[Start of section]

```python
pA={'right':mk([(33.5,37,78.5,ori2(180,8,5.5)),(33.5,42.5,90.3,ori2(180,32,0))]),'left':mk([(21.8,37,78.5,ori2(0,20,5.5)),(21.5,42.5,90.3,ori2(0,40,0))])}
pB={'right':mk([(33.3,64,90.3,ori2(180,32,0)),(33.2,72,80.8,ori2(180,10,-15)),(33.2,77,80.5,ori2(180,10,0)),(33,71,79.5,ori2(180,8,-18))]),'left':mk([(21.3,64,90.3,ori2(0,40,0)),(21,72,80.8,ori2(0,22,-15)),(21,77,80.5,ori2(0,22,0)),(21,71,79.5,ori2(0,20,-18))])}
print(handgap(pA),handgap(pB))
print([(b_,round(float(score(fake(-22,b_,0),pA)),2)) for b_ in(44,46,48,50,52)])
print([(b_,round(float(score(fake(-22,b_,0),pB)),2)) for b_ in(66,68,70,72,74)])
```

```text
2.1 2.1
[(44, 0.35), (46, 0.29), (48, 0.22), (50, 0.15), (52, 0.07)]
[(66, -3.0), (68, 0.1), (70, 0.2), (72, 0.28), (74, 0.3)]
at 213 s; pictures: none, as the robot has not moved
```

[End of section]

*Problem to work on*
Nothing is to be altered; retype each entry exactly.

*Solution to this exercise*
```python
pA={'right':mk([(33.5,37,78.5,ori2(180,8,5.5)),(33.5,42.5,90.3,ori2(180,32,0))]),'left':mk([(21.8,37,78.5,ori2(0,20,5.5)),(21.5,42.5,90.3,ori2(0,40,0))])}
pB={'right':mk([(33.3,64,90.3,ori2(180,32,0)),(33.2,72,80.8,ori2(180,10,-15)),(33.2,77,80.5,ori2(180,10,0)),(33,71,79.5,ori2(180,8,-18))]),'left':mk([(21.3,64,90.3,ori2(0,40,0)),(21,72,80.8,ori2(0,22,-15)),(21,77,80.5,ori2(0,22,0)),(21,71,79.5,ori2(0,20,-18))])}
print(handgap(pA),handgap(pB))
print([(b_,round(float(score(fake(-22,b_,0),pA)),2)) for b_ in(44,46,48,50,52)])
print([(b_,round(float(score(fake(-22,b_,0),pB)),2)) for b_ in(66,68,70,72,74)])
```

```text
2.1 2.1
[(44, 0.35), (46, 0.29), (48, 0.22), (50, 0.15), (52, 0.07)]
[(66, -3.0), (68, 0.1), (70, 0.2), (72, 0.28), (74, 0.3)]
at 213 s; pictures: none, as the robot has not moved
```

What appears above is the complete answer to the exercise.